INTRODUCTION: Cardiac biomarkers may be invaluable in establishing the diagnosis of acute myocardial infarction (AMI) in the ED setting.
OBJECTIVE: To assess the diagnostic indices of the Cardio Detect assay and the quantitative cardiac troponin T test, in diagnosing AMI in the ED, according to the time of onset of chest pain.
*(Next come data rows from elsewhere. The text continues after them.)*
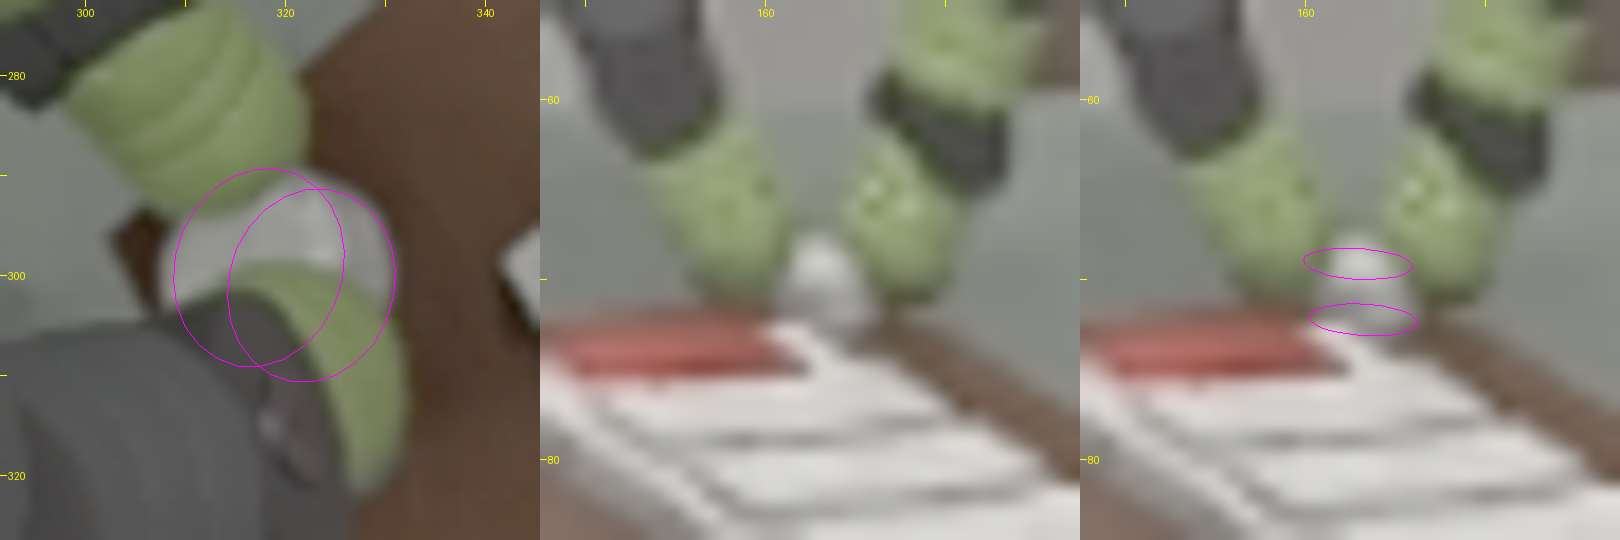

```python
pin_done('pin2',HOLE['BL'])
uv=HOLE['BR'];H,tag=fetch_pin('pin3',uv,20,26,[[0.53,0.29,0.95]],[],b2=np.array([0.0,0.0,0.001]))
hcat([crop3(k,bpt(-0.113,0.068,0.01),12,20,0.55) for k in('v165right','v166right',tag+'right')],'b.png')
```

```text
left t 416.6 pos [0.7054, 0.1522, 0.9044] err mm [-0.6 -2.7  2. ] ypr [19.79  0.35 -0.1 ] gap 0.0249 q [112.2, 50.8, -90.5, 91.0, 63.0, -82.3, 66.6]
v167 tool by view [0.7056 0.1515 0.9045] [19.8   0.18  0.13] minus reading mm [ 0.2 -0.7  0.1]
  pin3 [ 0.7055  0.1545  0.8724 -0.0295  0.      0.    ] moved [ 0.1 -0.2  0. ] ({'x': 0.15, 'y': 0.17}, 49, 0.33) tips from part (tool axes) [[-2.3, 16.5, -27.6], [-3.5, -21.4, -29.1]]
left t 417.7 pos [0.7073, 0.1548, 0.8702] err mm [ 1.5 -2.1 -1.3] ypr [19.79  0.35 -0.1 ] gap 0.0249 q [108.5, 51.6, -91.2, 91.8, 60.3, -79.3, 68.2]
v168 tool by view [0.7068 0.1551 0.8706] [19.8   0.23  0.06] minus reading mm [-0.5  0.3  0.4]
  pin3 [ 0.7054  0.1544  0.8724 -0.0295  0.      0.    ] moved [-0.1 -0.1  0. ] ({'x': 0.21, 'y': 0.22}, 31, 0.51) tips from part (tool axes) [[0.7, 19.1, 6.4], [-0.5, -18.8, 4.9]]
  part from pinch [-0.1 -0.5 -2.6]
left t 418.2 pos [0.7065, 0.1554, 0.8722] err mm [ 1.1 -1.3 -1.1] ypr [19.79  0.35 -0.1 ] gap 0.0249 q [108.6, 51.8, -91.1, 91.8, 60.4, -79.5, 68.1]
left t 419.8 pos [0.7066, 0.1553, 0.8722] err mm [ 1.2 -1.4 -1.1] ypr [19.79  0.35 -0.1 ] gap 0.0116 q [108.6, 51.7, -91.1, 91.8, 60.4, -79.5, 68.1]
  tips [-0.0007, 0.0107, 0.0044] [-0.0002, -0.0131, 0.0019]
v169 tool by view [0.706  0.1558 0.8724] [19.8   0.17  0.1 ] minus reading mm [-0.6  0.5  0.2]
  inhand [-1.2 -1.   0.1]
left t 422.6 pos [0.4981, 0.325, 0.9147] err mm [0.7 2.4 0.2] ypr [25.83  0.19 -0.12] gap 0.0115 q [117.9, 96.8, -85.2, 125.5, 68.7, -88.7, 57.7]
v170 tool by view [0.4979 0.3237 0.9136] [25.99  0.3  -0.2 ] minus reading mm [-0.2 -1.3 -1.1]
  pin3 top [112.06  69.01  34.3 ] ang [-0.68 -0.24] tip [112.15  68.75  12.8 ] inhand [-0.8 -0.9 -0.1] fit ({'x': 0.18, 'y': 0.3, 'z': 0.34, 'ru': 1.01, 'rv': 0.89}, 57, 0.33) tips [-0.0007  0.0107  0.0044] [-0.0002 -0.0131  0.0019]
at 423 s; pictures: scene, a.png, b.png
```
METHODOLOGY: A total of 80 eligible patients presenting with ischemic type chest pain with duration of symptoms within the last 36 h were enrolled. All patients were tested for H-FABP and troponin T at presentation to the ED. A repeated Cardio Detect test was performed 1 h after the initial negative result, and a repeated troponin T test was also performed 8-12 h after an initial negative result. The diagnostic indices [sensitivity, specificity, positive predictive value, negative predictive value, receiver operating curve (ROC)] were analyzed for Cardio Detect and Troponin T (individually and in combination) and also for the repeat Cardio Detect test. Data entry and analysis were performed using SPSS version 12.0 and Analyze-it software.
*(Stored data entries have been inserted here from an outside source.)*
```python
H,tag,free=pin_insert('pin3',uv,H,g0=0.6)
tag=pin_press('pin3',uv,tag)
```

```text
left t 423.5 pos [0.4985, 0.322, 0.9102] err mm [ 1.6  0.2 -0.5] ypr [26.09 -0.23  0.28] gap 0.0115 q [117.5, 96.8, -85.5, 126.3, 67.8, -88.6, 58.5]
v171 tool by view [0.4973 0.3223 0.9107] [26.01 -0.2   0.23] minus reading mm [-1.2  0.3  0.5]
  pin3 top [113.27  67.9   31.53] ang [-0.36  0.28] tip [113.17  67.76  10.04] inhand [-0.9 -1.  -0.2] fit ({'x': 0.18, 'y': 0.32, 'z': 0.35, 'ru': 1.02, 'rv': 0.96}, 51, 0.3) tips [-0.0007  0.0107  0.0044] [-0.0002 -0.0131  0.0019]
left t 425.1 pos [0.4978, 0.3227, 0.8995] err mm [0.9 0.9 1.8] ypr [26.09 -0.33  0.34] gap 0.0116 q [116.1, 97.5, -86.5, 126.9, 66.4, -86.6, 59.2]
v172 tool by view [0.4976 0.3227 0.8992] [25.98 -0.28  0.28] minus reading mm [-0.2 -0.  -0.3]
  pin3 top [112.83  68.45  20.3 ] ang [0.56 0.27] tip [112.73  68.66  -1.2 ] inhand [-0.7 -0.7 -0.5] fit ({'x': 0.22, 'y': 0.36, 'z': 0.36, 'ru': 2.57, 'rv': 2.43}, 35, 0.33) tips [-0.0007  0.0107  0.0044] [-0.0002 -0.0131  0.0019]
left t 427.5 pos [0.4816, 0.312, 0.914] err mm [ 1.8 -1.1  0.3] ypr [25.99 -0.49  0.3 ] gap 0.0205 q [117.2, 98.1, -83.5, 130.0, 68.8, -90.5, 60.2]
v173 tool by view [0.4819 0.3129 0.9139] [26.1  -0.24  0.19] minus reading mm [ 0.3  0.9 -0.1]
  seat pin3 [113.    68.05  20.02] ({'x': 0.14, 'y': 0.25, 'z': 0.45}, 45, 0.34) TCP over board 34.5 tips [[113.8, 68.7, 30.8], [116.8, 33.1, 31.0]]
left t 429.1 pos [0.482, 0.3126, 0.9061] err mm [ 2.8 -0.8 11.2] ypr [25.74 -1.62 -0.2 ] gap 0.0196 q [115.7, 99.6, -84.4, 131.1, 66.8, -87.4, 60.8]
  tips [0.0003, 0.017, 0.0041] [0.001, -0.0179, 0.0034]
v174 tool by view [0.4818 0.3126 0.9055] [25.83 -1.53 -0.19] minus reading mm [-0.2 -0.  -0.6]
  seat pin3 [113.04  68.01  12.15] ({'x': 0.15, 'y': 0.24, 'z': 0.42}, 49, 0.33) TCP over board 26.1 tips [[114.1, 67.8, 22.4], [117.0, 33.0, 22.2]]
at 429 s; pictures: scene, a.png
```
RESULTS: The Cardio Detect test was more sensitive and had a higher NPV than the troponin T (TnT) test during the first 12 h of onset of chest pain. The repeat Cardio Detect had better sensitivity and NPV than the initial Cardio Detect. The sensitivity and NPV of the combination test (Cardio Detect and troponin T) were also superior to each test performed individually.
CONCLUSION: The Cardio Detect test is more sensitive and has a better NPV than the troponin T test during the first 12 h of AMI. It may be used to rule out myocardial infarction during the early phase of ischemic chest pain.